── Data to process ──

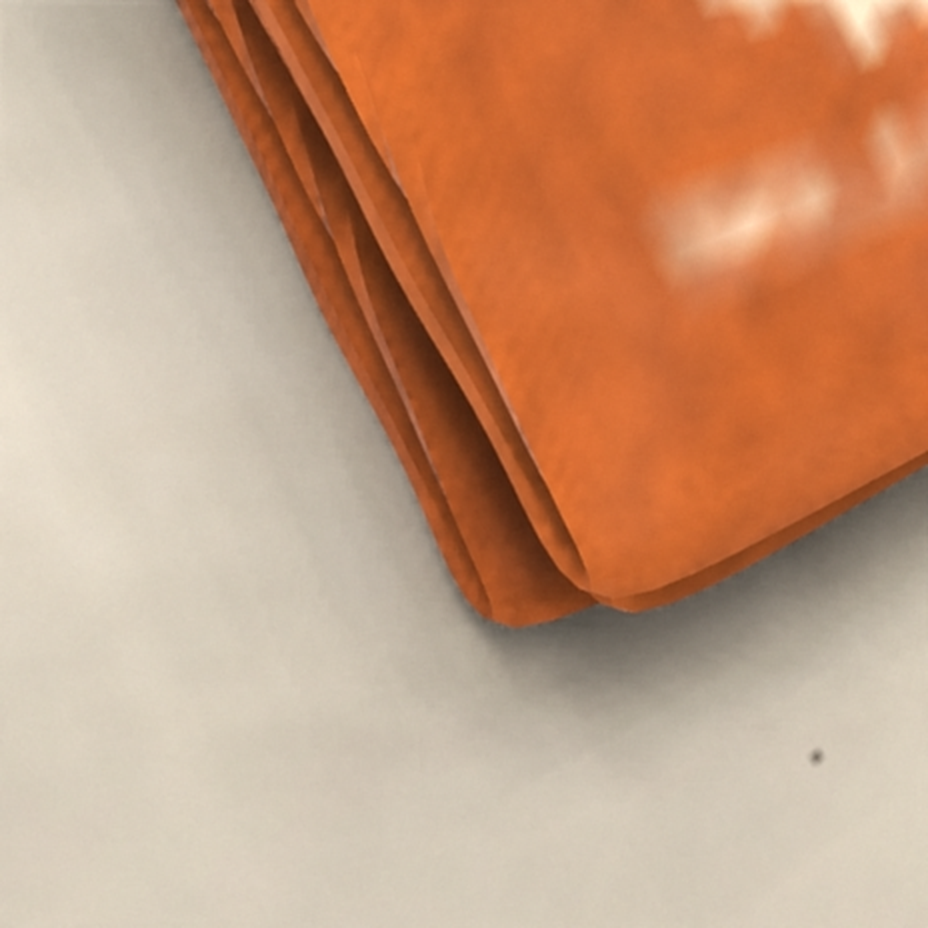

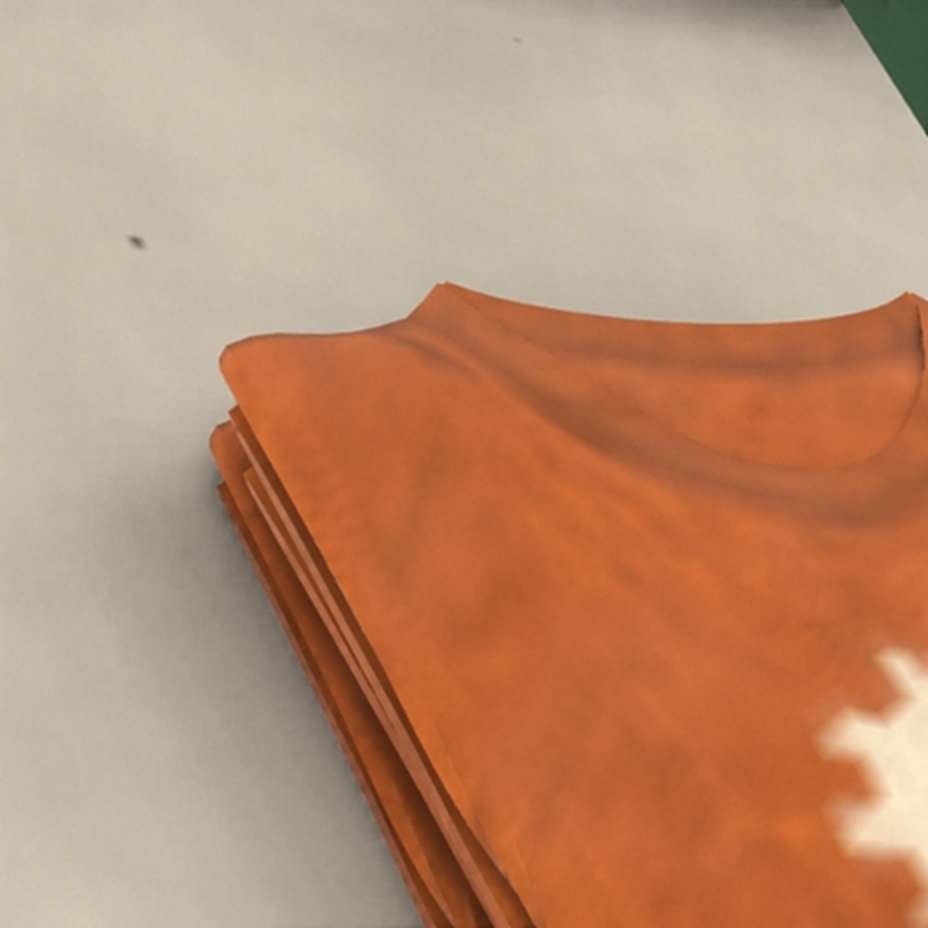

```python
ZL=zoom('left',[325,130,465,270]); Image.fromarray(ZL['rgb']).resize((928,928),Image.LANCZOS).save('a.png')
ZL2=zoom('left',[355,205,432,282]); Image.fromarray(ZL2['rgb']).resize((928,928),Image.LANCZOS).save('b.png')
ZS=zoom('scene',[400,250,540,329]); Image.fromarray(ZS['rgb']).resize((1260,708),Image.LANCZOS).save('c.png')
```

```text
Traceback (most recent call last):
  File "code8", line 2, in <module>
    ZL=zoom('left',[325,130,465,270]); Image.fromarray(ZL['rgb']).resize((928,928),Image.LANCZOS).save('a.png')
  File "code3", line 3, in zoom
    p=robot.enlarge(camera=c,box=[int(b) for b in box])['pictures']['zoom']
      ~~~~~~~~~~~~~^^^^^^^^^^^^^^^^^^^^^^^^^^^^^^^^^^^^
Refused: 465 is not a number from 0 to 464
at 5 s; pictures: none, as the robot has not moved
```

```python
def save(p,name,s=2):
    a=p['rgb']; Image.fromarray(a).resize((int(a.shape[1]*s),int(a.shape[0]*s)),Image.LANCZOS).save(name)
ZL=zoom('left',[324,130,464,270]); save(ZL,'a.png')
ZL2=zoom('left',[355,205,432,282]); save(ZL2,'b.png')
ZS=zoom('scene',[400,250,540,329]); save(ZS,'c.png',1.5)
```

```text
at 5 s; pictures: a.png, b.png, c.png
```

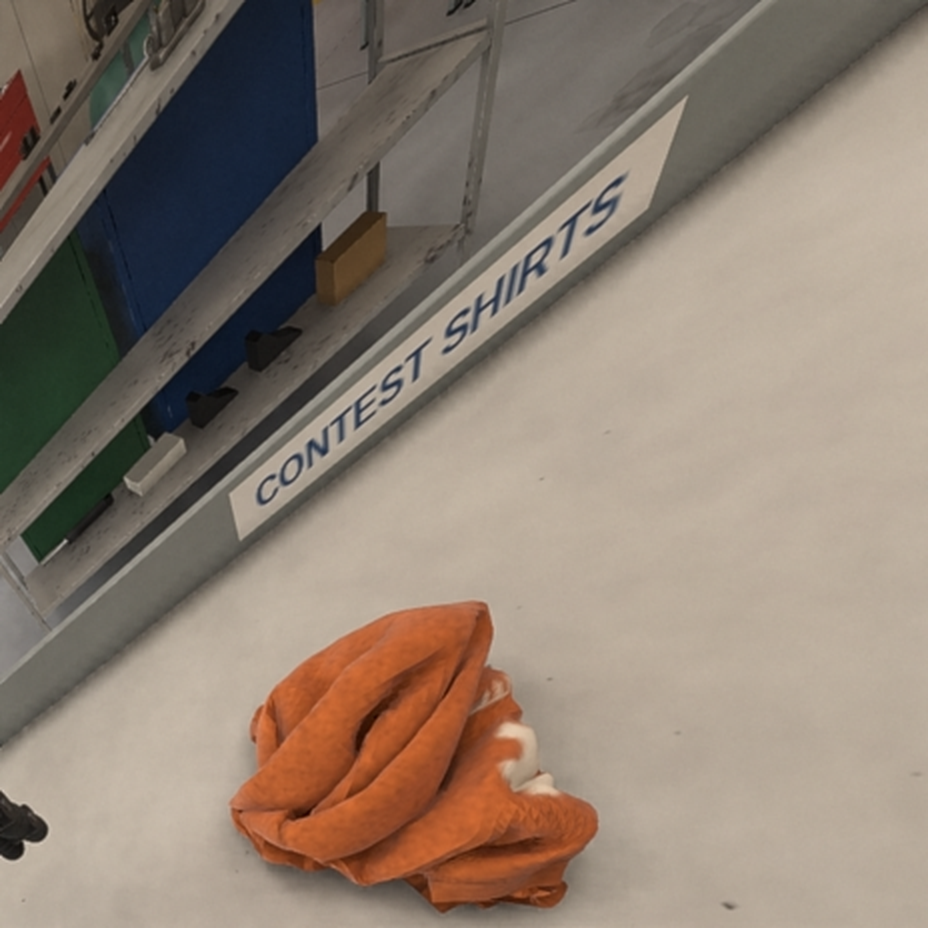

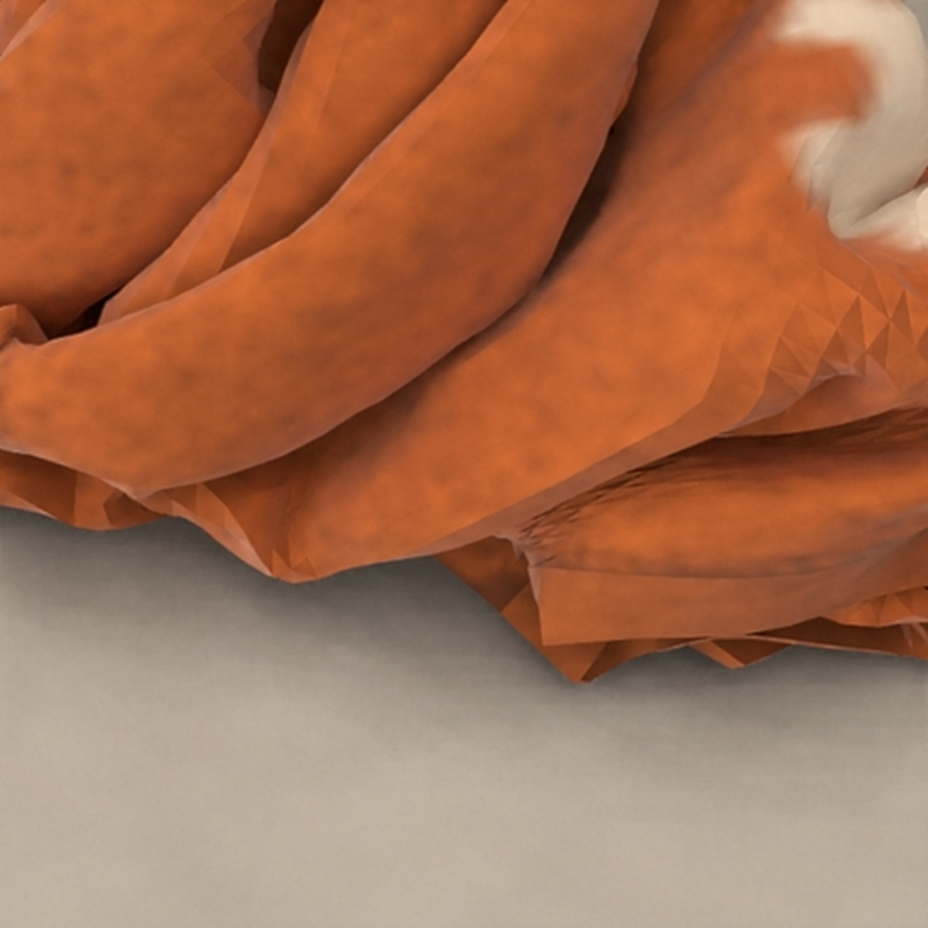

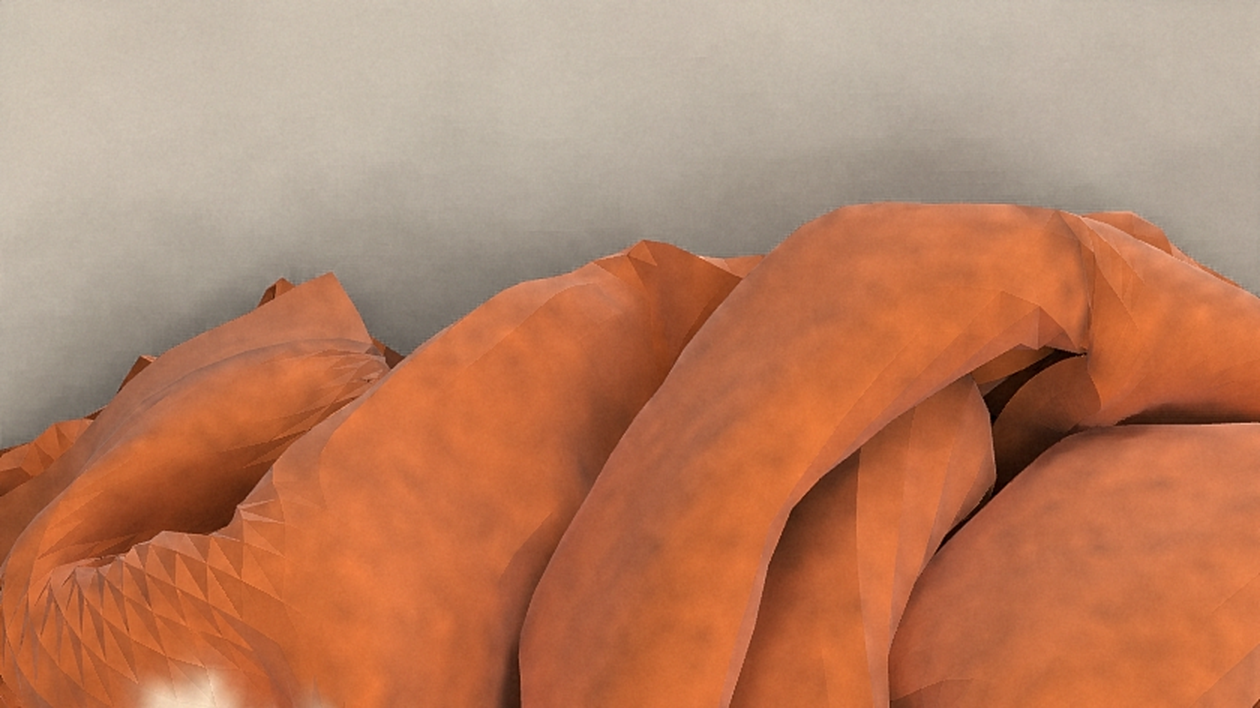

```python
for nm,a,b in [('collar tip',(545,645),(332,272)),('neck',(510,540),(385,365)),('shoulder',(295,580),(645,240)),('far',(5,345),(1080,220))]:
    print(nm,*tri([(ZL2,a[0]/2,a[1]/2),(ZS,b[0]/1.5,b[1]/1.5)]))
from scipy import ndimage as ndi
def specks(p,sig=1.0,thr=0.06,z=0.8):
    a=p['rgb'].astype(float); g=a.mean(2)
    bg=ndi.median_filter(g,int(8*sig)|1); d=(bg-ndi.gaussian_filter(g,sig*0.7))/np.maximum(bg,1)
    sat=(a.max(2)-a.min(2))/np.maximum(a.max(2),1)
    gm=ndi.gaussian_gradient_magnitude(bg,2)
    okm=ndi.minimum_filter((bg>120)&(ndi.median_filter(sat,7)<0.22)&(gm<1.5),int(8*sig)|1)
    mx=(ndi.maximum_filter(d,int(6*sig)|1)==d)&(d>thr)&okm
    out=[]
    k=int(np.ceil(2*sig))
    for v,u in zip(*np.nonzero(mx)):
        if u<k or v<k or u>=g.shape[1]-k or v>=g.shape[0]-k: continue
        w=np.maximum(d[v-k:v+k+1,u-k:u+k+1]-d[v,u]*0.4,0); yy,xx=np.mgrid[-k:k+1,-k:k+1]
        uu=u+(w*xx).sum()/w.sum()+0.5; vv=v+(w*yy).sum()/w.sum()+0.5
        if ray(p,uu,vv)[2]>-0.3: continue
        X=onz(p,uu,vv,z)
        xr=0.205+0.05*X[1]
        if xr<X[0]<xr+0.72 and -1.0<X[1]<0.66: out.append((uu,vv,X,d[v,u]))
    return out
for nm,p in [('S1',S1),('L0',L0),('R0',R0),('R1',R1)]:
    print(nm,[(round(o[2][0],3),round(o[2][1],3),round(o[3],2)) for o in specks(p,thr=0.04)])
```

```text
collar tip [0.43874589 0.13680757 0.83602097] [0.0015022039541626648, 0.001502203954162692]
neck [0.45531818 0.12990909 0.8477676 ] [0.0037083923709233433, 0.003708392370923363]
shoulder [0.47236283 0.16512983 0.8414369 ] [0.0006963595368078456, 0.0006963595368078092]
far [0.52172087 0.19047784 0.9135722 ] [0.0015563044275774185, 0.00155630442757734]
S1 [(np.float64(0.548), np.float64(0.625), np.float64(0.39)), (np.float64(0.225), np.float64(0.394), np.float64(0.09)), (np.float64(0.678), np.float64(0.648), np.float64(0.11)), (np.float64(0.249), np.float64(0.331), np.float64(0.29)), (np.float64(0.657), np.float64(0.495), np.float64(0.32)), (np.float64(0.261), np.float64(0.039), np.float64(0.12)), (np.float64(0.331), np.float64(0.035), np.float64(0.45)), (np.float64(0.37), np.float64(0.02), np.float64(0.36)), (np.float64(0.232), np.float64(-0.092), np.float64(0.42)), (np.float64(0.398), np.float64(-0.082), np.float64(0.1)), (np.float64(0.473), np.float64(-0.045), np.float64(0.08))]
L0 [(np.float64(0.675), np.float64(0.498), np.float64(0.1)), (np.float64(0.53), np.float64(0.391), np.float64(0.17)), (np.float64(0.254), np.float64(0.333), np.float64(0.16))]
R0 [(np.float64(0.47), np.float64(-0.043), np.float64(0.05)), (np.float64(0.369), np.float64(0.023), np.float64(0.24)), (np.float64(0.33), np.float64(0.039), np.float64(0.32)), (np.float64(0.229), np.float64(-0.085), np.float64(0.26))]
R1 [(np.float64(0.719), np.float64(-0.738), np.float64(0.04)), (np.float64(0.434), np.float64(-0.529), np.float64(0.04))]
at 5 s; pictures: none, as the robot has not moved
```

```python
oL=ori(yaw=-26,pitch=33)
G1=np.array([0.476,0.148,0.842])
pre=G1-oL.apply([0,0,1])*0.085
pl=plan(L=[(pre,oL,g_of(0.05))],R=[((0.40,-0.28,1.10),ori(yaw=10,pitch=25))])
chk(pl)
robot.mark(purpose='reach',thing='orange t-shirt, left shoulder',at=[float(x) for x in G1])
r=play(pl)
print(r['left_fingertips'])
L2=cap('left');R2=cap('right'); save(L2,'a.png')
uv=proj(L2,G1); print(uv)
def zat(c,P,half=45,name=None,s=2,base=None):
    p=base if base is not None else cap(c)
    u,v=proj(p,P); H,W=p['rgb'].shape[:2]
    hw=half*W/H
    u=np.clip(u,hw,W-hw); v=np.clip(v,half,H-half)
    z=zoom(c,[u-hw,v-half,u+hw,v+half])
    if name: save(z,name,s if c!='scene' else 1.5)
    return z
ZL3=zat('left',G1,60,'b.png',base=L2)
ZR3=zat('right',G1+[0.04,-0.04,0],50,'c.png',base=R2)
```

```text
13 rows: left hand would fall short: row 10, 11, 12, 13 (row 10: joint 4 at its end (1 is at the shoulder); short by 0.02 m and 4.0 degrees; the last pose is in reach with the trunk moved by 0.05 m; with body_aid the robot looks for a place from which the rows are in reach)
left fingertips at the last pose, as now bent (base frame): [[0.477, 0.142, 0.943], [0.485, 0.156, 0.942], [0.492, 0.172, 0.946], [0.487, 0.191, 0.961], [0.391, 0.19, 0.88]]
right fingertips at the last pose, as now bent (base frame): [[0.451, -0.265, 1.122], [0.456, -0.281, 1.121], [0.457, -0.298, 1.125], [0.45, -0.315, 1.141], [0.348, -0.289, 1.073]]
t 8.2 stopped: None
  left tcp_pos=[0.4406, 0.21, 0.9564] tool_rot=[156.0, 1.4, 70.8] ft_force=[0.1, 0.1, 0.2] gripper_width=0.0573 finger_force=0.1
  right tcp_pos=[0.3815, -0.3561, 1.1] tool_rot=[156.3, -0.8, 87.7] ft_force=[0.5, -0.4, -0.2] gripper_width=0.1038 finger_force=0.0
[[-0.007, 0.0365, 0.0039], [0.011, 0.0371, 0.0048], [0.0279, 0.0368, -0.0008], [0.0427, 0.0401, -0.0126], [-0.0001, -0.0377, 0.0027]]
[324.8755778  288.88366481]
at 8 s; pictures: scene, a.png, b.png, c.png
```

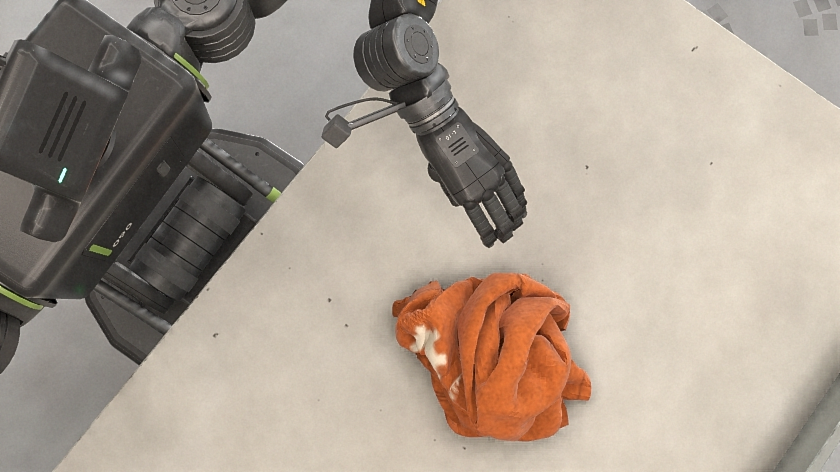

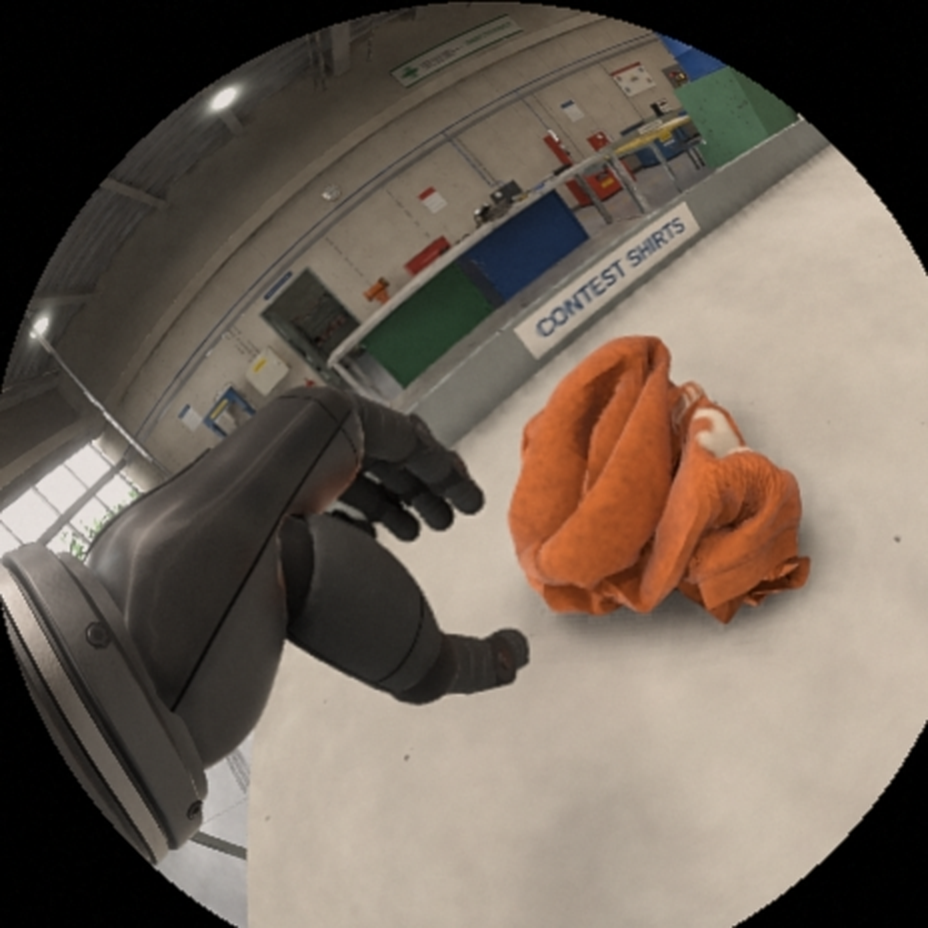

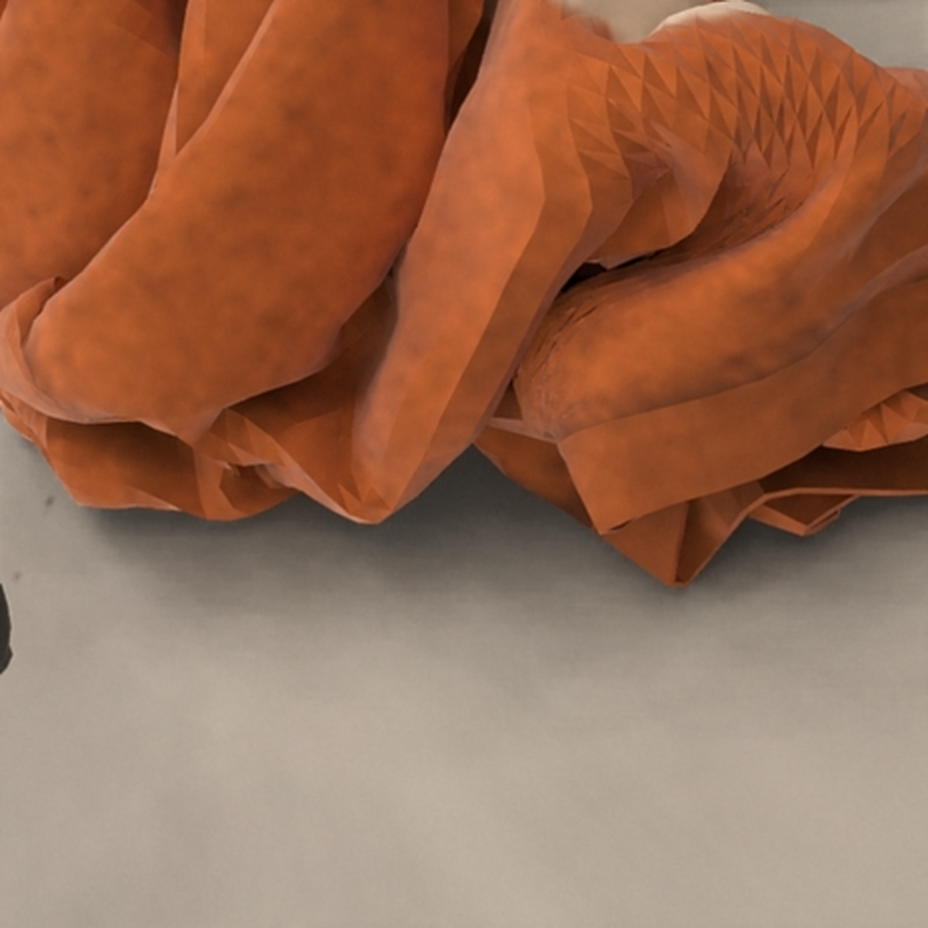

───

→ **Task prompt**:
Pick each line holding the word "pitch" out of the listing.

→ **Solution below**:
oL=ori(yaw=-26,pitch=33)
pl=plan(L=[(pre,oL,g_of(0.05))],R=[((0.40,-0.28,1.10),ori(yaw=10,pitch=25))])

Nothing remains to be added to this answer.